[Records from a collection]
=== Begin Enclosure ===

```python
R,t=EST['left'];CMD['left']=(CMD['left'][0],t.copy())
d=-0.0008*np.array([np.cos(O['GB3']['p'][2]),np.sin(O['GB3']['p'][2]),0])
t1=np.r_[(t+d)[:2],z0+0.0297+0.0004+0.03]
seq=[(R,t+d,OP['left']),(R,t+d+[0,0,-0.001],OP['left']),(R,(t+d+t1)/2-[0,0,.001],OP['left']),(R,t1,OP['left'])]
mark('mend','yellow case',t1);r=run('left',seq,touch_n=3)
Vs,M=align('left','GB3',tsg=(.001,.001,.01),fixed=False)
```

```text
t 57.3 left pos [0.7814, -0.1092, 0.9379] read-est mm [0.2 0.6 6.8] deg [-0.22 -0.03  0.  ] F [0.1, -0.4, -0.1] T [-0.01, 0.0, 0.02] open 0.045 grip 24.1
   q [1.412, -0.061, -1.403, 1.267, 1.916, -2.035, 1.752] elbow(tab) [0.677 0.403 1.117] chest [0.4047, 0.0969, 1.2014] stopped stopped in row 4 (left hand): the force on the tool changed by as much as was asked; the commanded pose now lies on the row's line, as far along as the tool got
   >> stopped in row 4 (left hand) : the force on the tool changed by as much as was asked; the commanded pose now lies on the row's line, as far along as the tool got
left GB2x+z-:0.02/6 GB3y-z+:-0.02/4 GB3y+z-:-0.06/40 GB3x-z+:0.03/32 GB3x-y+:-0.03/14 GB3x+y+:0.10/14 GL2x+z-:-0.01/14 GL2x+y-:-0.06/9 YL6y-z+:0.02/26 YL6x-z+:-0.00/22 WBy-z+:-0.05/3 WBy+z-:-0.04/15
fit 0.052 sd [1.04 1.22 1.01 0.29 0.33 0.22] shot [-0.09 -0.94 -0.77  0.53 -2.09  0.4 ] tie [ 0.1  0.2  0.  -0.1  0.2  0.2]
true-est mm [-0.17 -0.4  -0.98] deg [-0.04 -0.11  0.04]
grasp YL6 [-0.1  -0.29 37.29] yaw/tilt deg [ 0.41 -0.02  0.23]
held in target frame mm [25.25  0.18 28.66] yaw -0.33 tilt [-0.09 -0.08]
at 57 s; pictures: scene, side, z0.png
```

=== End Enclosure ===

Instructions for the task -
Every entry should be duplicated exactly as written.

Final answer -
```python
R,t=EST['left'];CMD['left']=(CMD['left'][0],t.copy())
d=-0.0008*np.array([np.cos(O['GB3']['p'][2]),np.sin(O['GB3']['p'][2]),0])
t1=np.r_[(t+d)[:2],z0+0.0297+0.0004+0.03]
seq=[(R,t+d,OP['left']),(R,t+d+[0,0,-0.001],OP['left']),(R,(t+d+t1)/2-[0,0,.001],OP['left']),(R,t1,OP['left'])]
mark('mend','yellow case',t1);r=run('left',seq,touch_n=3)
Vs,M=align('left','GB3',tsg=(.001,.001,.01),fixed=False)
```

```text
t 57.3 left pos [0.7814, -0.1092, 0.9379] read-est mm [0.2 0.6 6.8] deg [-0.22 -0.03  0.  ] F [0.1, -0.4, -0.1] T [-0.01, 0.0, 0.02] open 0.045 grip 24.1
   q [1.412, -0.061, -1.403, 1.267, 1.916, -2.035, 1.752] elbow(tab) [0.677 0.403 1.117] chest [0.4047, 0.0969, 1.2014] stopped stopped in row 4 (left hand): the force on the tool changed by as much as was asked; the commanded pose now lies on the row's line, as far along as the tool got
   >> stopped in row 4 (left hand) : the force on the tool changed by as much as was asked; the commanded pose now lies on the row's line, as far along as the tool got
left GB2x+z-:0.02/6 GB3y-z+:-0.02/4 GB3y+z-:-0.06/40 GB3x-z+:0.03/32 GB3x-y+:-0.03/14 GB3x+y+:0.10/14 GL2x+z-:-0.01/14 GL2x+y-:-0.06/9 YL6y-z+:0.02/26 YL6x-z+:-0.00/22 WBy-z+:-0.05/3 WBy+z-:-0.04/15
fit 0.052 sd [1.04 1.22 1.01 0.29 0.33 0.22] shot [-0.09 -0.94 -0.77  0.53 -2.09  0.4 ] tie [ 0.1  0.2  0.  -0.1  0.2  0.2]
true-est mm [-0.17 -0.4  -0.98] deg [-0.04 -0.11  0.04]
grasp YL6 [-0.1  -0.29 37.29] yaw/tilt deg [ 0.41 -0.02  0.23]
held in target frame mm [25.25  0.18 28.66] yaw -0.33 tilt [-0.09 -0.08]
at 57 s; pictures: scene, side, z0.png
```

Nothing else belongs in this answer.